I’ve been neglecting you, O Readers! It’s been a busy couple of days out here in sunny Arizona — they keep telling me it is a surprisingly cool weekend, which I take to mean it is a blazing hellhole most of the time — and I’ve been having a grand time attending talks and deferring any worries about what I’m going to say tonight. Here are a few of the highlights:

  • I had a very nice dinner with some weirdos from ASU, and also had a well attended meetup at Rúla Búla. The Trophy Wife and daughter attended for the first time, and they were clearly baffled by all those strange people who wanted their photograph taken with me.

  • I very much enjoyed a talk by William Lobdell, author of the book Losing My Religion: How I Lost My Faith Reporting on Religion in America-and Found Unexpected Peace(amzn/b&n/abe/pwll). It was one of those very humanist talks — lots of empathy for the religious, but pulling no punches at denouncing their problems.

  • Barbara Forrest gave an excellent talk on a familiar subject: how intelligent design creationism really is built on a purely religious foundation.
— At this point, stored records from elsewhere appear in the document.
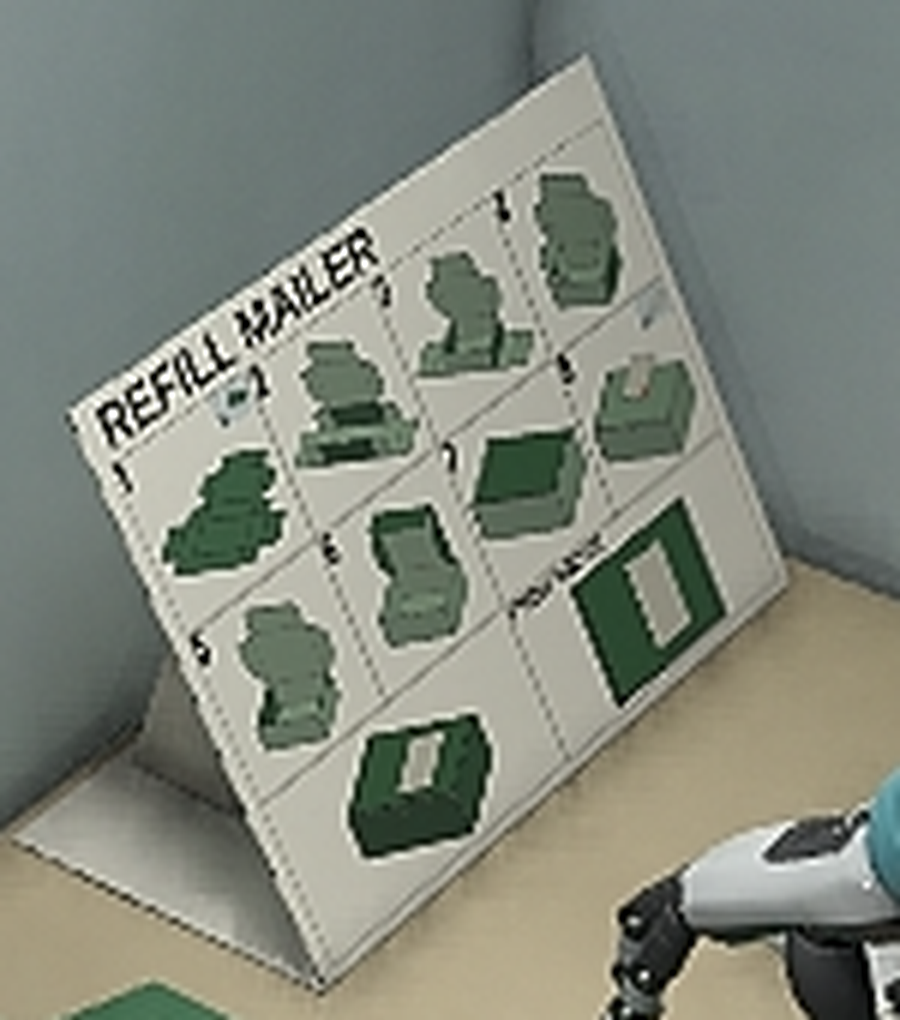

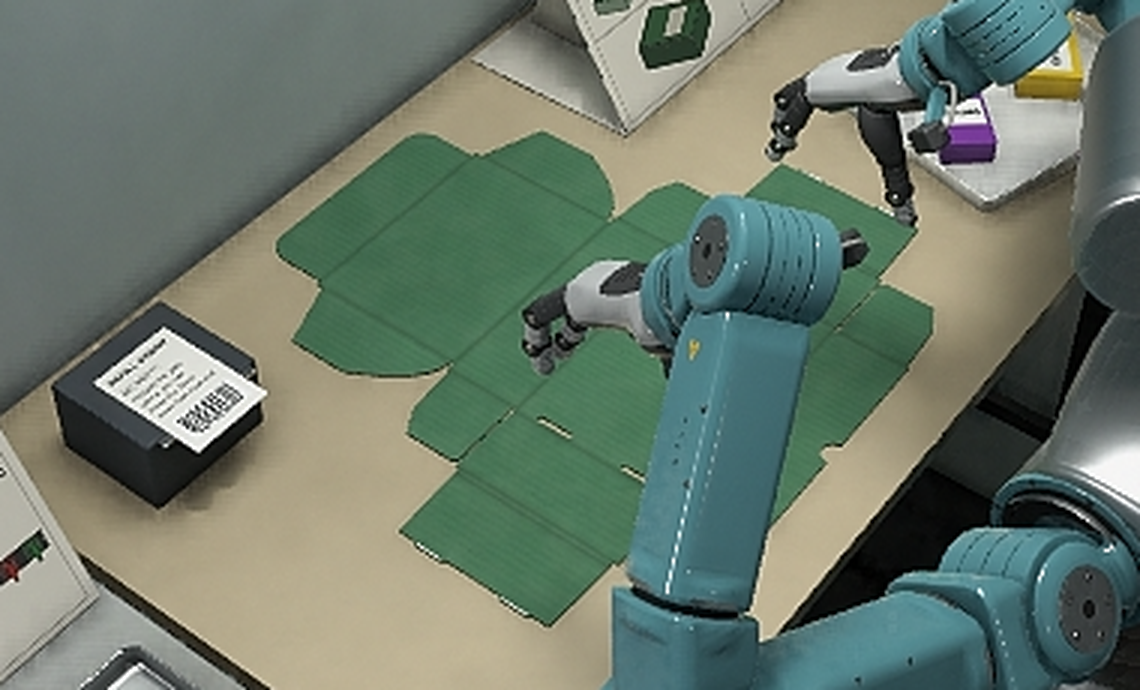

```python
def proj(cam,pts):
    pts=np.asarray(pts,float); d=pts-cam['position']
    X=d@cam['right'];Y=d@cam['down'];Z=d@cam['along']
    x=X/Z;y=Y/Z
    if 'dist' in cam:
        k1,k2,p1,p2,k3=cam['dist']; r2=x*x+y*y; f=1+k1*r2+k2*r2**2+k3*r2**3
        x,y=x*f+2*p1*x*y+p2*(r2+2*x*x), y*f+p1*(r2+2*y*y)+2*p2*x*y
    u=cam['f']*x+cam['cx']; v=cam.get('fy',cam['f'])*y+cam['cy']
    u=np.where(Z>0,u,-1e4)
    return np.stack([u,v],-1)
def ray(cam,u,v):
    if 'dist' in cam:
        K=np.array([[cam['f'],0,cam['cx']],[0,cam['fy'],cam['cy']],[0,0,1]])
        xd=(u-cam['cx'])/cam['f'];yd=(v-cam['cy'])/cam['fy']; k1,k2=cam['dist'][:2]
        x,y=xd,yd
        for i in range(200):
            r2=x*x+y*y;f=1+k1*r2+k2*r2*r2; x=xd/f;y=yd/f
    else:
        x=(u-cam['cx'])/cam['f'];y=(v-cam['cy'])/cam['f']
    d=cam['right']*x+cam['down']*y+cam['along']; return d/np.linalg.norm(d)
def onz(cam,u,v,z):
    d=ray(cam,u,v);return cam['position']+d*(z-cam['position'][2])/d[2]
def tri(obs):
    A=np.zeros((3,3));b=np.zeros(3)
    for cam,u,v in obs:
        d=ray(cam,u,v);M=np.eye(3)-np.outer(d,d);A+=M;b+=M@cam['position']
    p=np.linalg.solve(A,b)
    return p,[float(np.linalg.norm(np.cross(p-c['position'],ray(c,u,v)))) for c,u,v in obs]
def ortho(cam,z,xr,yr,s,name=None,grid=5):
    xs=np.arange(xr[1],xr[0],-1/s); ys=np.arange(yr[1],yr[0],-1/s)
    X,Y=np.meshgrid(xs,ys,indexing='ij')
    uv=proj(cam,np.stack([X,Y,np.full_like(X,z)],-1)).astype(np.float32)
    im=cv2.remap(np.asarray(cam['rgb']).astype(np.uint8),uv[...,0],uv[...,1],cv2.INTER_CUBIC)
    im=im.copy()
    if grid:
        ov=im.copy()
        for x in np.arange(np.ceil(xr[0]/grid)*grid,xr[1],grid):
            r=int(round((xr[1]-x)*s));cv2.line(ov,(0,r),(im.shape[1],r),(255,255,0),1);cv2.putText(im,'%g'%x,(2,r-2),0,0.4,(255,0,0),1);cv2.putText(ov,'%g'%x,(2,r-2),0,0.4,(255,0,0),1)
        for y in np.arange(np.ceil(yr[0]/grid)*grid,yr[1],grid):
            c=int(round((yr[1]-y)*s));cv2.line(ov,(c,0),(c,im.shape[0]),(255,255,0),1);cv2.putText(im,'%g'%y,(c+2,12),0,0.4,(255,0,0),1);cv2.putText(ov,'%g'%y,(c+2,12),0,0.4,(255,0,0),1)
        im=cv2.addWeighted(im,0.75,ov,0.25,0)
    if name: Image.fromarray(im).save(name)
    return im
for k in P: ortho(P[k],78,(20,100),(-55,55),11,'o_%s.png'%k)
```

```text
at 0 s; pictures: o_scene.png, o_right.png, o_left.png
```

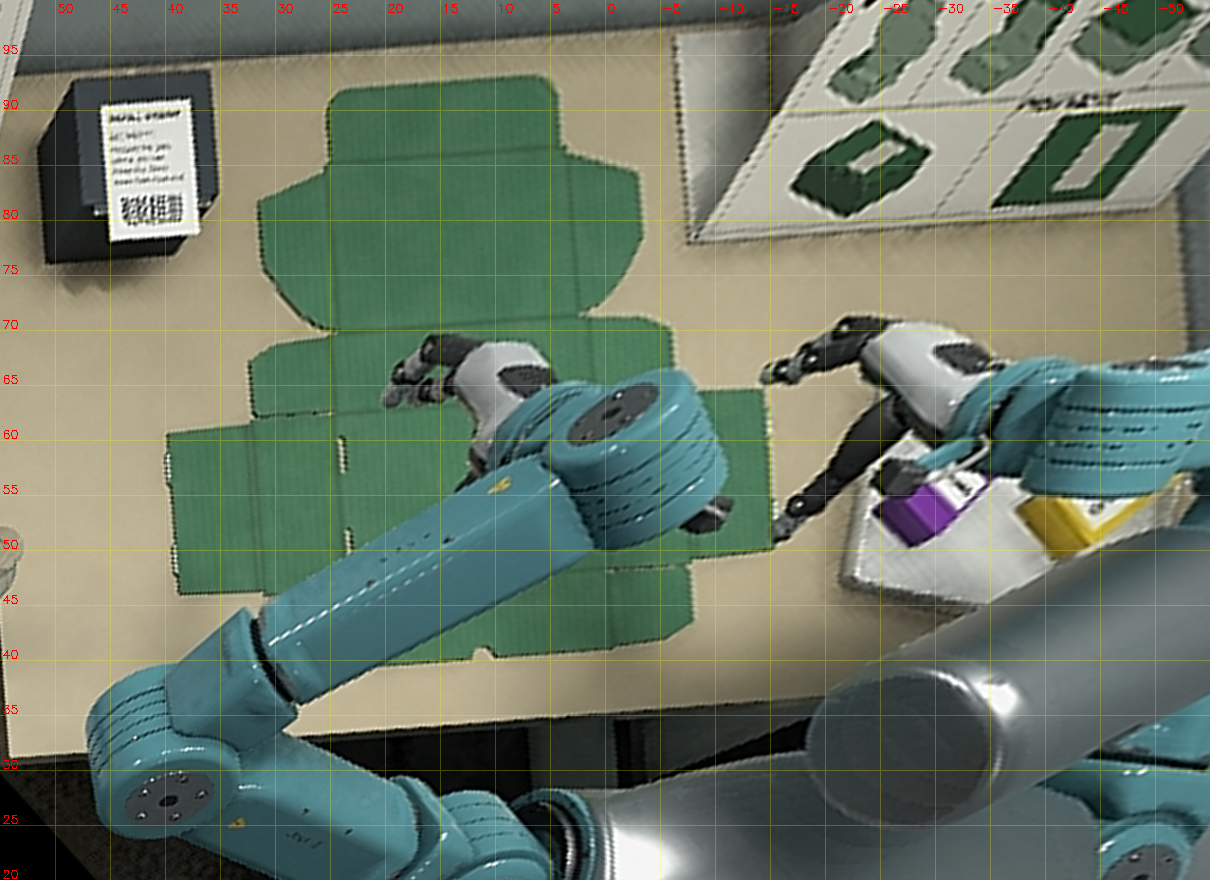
It was very tightly argued — you can see why the creationists fear her. (Buy her book(amzn/b&n/abe/pwll)!)

  • They had musical entertainment for Friday night: Roy Zimmerman. I coulda swooned. Too bad he didn’t play this one for Lynch’s benefit.

  • John Lynch asked “Was there a Darwinian revolution?” Like a typical history/philosophy science nerd, his answer was yes and no, but mostly no. It’s very annoying that I’ve been finding myself progressively more sympathetic to historical and philosophical questions that I had to agree with him. Darn it. Anyway, you can see his presentation slides, or even watch a podcast of Lynch in action. I think he’s trying to become King of All Media.
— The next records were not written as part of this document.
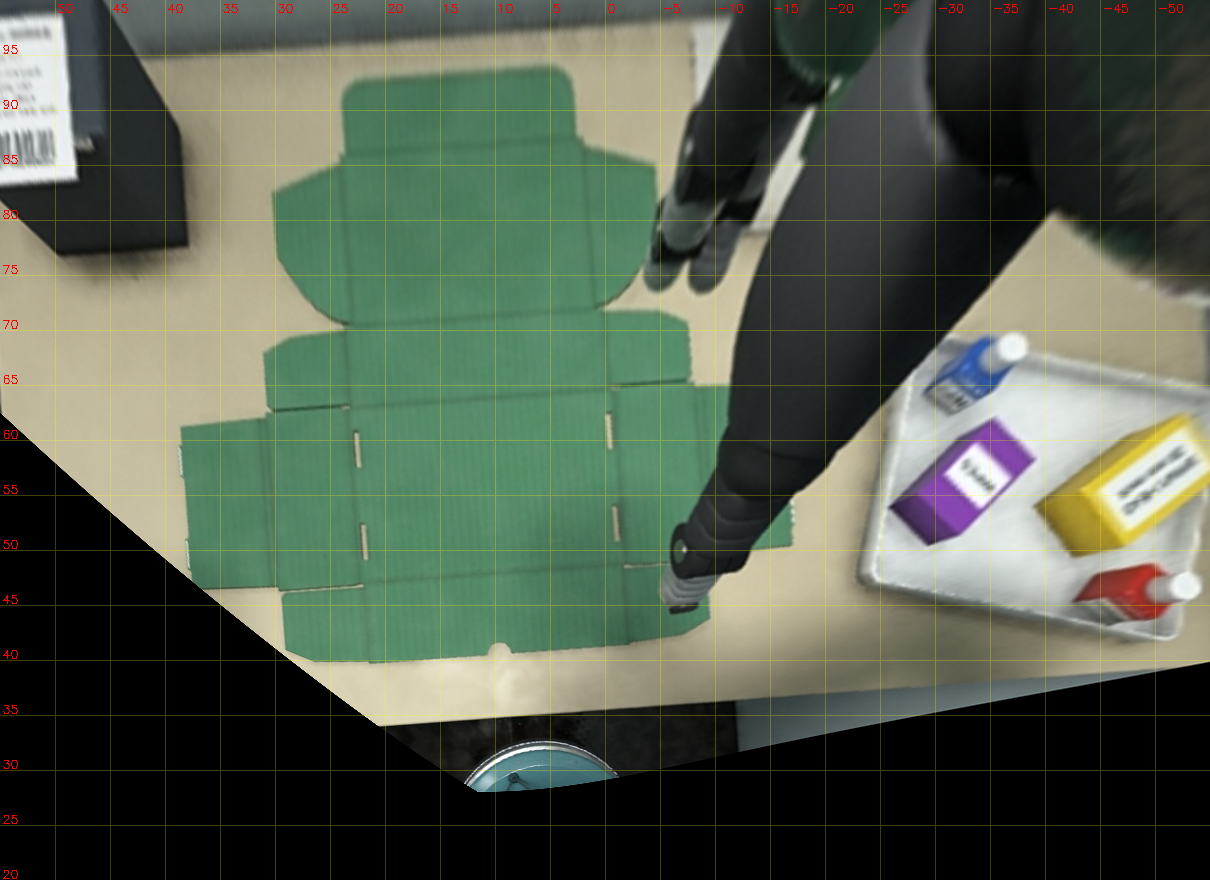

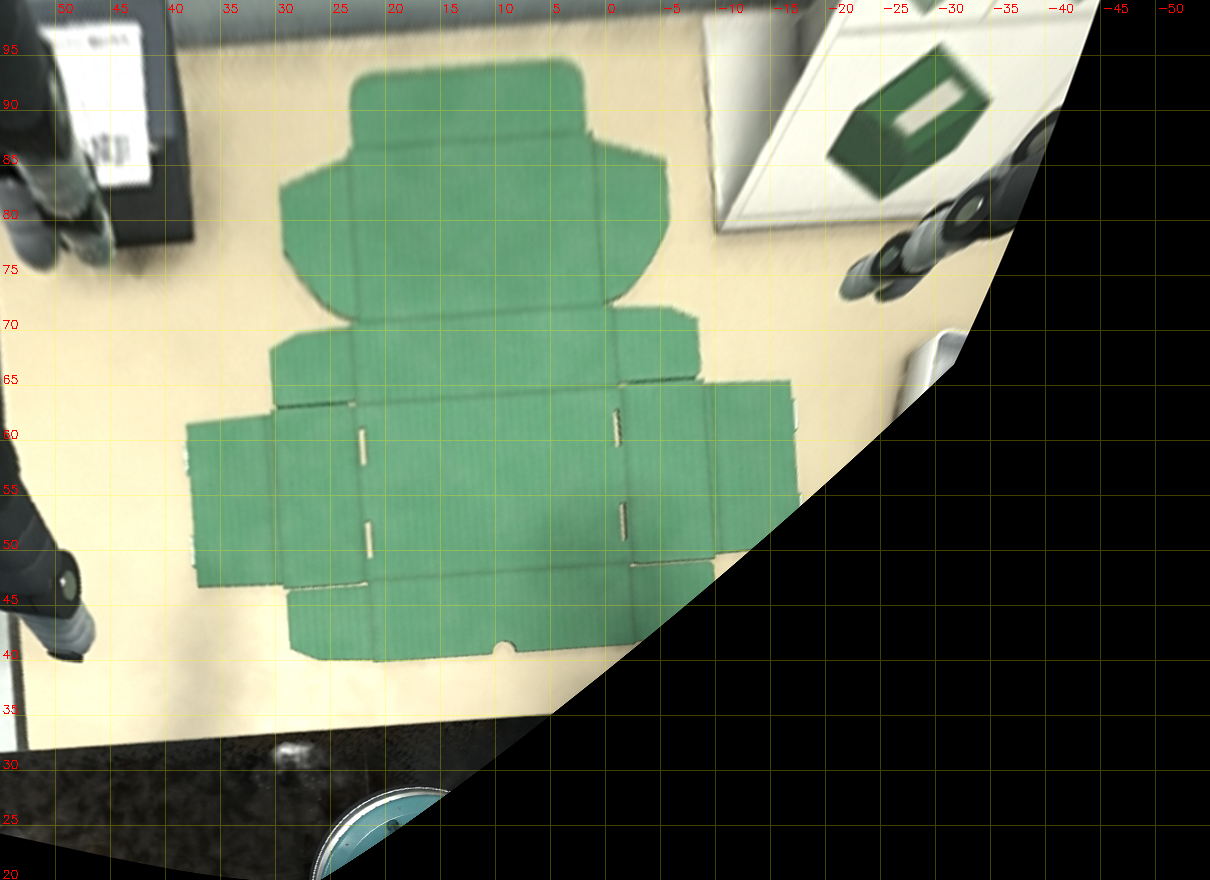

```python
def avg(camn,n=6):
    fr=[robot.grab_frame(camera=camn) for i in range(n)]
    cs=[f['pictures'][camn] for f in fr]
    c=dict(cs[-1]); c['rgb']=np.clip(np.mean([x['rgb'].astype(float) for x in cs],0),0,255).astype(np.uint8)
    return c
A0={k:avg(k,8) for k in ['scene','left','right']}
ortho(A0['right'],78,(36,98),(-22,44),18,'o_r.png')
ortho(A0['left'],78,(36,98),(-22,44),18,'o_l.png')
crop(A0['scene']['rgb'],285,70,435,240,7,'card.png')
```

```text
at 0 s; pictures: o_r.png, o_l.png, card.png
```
  • Norma Ramos gave a powerful speech on women’s rights and the trafficking in women. This was not comfortable or cheerful, but it was important stuff that needed to be said.

  • The Rev. Barry Lynn gave one of his usual great talks — how to tell if you might be a right-wing fundamentalist. Seriously, if you ever have a chance to attend one of his lectures, don’t miss it…he can find the humor in the most horrific excesses of the religious right, and he’s hated by them even more than we atheists are.

OK, now I have to get back to meeting stuff and thinking about what I should say tonight. It’s been a very good conference, so there is some pressure not to be a let-down here!

A heartbreaking absence of empathy

Cheyenne Cherry has a very pretty name. It’s too bad that the person isn’t quite so pretty a human being.

She and an unidentified juvenile allegedly broke into Valerie Hernandez’s Tinton Ave. apartment on May 6 and trashed the place.
Then in a shocking act of animal abuse, they tossed the woman’s kitten, Tiger Lily, into the stove and cranked up the temperature, ASPCA assistant director Joe Pentangelo said.

Cherry told authorities that she and her accomplice “thought we would play a joke on Valerie and mess up her apartment.”
The duo bolted from the apartment with DVDs and packages of noodles, Pentangelo said.

“She didn’t want to hear the cat crying and scratching at the oven door,” Pentangelo said.
Firefighters found the female cat’s remains smoldering in the oven after neighbors complained of smoke coming from Hernandez’s apartment.

I simply do not understand that kind of behavior at all. Why would anyone commit such a random act of unmitigated cruelty? A kitten is a small thing in the world…but it seems to me that how we treat the small and helpless is a measure of how we see ourselves.